Columnist

Jim Horn’s 2016 book, “Work Hard, Be Hard,” examines “no excuses” schooling, including KIPP, the nation’s largest public charter school network. The book offers excerpts from 25 interviews with “no excuses” teachers, 23 of them former KIPP teachers who were mostly critical of the program.

In his book, Horn, a professor of educational leadership at Cambridge College in Massachusetts, does not reveal the teachers’ names or where and when they taught. But he has since identified one former instructor who tells an interesting story.

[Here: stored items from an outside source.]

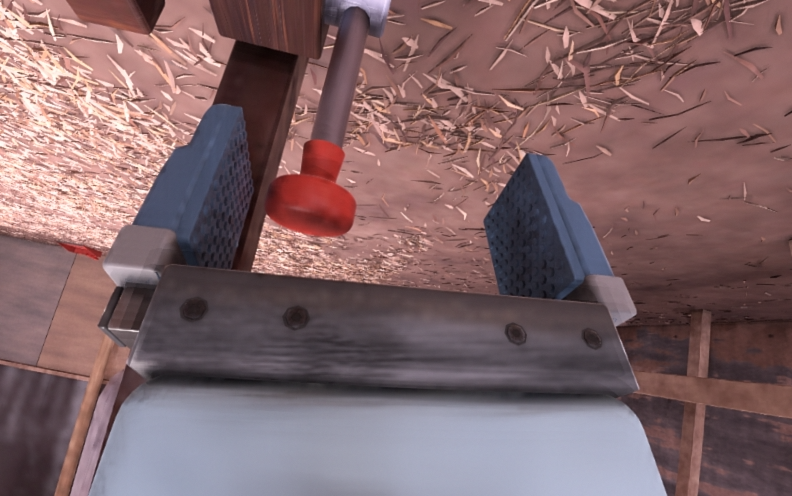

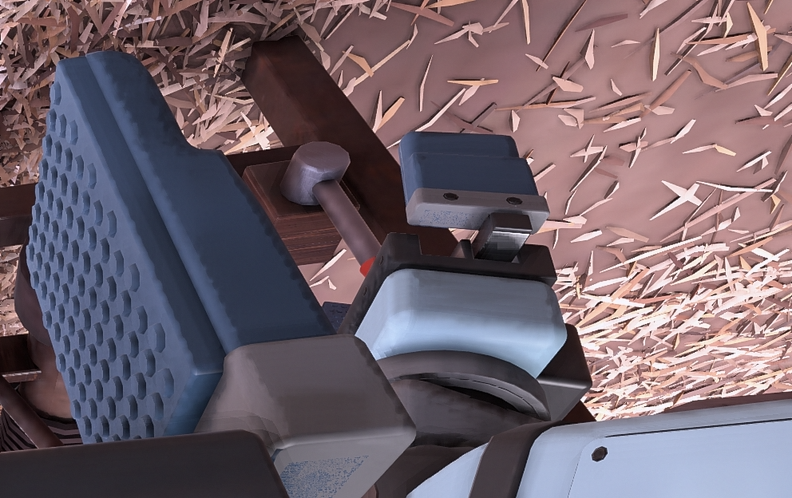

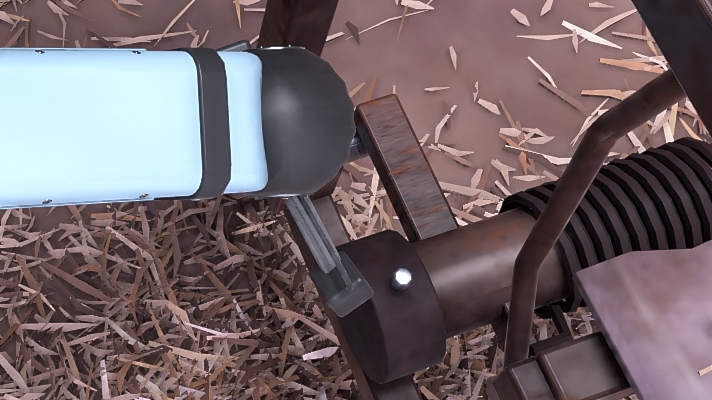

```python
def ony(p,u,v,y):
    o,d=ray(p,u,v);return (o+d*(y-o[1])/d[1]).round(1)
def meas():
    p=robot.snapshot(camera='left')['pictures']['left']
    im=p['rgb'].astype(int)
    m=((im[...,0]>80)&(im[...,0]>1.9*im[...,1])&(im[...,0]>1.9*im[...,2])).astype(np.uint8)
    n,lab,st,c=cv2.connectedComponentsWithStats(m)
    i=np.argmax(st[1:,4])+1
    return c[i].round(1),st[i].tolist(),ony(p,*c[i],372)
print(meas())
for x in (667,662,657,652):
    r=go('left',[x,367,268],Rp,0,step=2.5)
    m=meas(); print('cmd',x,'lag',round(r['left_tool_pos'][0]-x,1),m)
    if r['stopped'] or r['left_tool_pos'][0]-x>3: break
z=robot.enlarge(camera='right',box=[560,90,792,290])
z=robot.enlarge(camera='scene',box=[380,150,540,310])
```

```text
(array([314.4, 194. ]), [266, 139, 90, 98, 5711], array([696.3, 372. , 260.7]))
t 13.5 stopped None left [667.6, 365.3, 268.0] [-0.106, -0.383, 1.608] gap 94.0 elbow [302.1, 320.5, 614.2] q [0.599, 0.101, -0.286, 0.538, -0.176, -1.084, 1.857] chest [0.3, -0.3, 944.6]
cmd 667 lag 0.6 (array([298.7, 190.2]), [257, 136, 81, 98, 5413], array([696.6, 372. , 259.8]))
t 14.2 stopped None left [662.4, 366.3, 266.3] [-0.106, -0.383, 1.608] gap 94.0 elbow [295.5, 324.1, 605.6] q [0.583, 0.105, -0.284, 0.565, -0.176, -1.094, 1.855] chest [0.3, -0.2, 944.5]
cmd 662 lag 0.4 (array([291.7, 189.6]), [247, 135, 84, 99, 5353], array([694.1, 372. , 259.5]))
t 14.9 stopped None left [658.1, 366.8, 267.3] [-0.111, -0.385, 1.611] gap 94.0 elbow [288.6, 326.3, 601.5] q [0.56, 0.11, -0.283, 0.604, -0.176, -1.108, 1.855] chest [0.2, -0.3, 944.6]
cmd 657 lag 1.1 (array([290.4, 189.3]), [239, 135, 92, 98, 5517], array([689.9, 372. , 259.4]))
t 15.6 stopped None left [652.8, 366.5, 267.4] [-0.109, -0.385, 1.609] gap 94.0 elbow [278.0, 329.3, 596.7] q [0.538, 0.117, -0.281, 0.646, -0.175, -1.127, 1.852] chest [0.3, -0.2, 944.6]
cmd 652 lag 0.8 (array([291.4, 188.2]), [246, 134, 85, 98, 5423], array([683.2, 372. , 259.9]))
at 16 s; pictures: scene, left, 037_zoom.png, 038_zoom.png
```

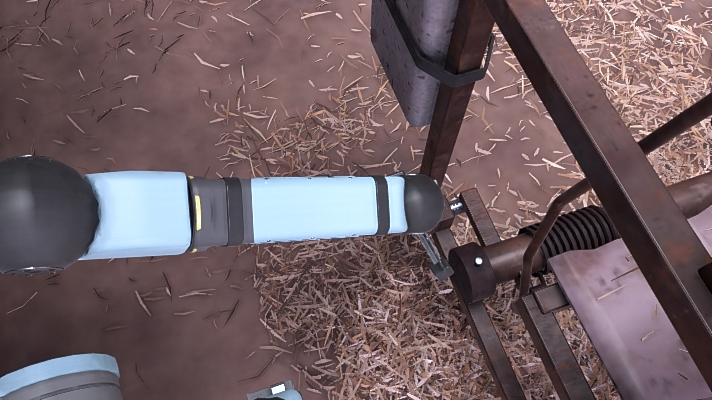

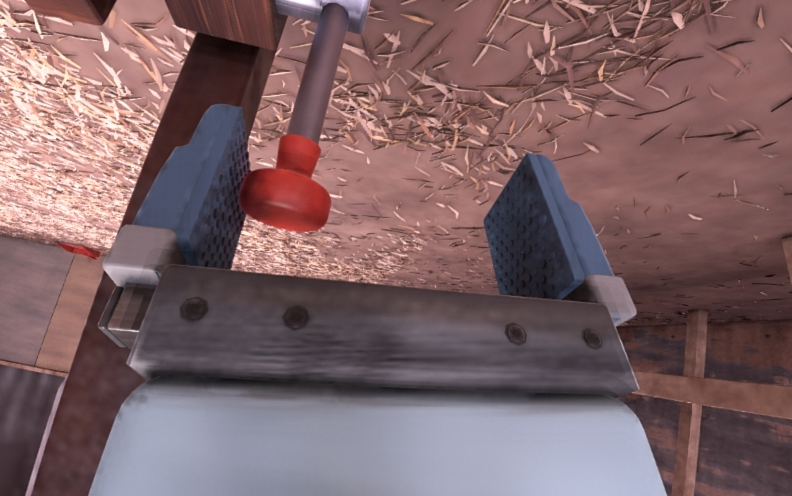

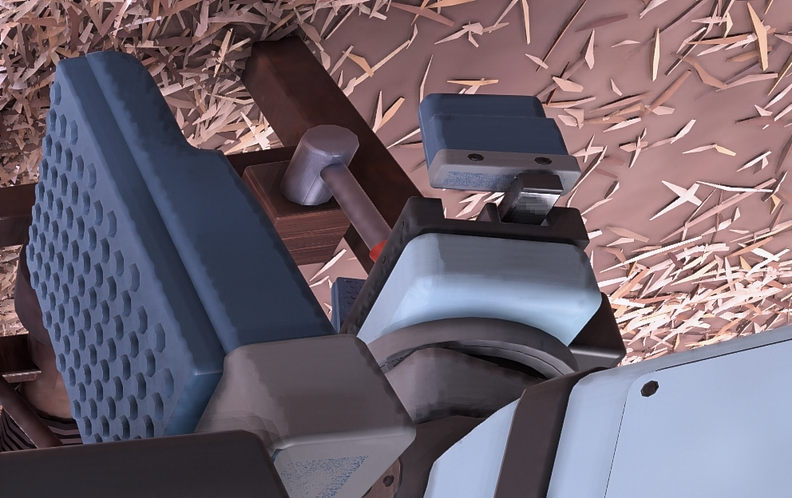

I consider KIPP one of the best charter networks in the country, mostly because of its success attracting and developing great educators who help impoverished students learn. The teachers I have interviewed at 42 of KIPP’s 224 schools have supported the network’s long hours, high standards, intricate field trips, focus on character development, and creative use of music and games.

Jessica Marks, the former KIPP teacher Horn has identified, gives a different view on Horn’s blog “Schools Matter” and in an exchange of emails with me. Marks joined KIPP in 2013 after four years of successful teaching in Prescott Valley, Ariz. She said she wanted to help KIPP’s mission “of sending all students to and through college.” But she did not like what she found at the KIPP Austin Academy of Arts & Letters. She said: “I think it is harmful for students and teachers to go there.”

Before hiring her in July 2013, she said, the school’s leaders interviewed her at length and watched her teach classes. She said the principal told her she was a great teacher but not “necessarily a KIPP teacher” and was hiring her because she was “a hard worker” who deserved “a try.”

Marks said most of her eighth-grade English students came from homes where other languages were spoken and the students were not fully proficient in English. She said the class had gone through three English teachers in the seventh grade. Her students, she said, did well on the first interim assessment test. But she was coming to work at 5:15 a.m. and not leaving until 9 p.m. to prepare for a 7:05 a.m. to 4:35 p.m. school day.

Marks sought help. She saw a therapist. To reduce her workload, she accepted the principal’s offer to coach her and teach her first-period class four days a week. During that reprieve, she worked reasonable hours, but after two weeks, she said, her first-period class was given back to her and the pressure resumed. Many of her students failed an exam the principal asked her to give on Homer’s “Iliad” because, she said, it used terms different from those she had used in class.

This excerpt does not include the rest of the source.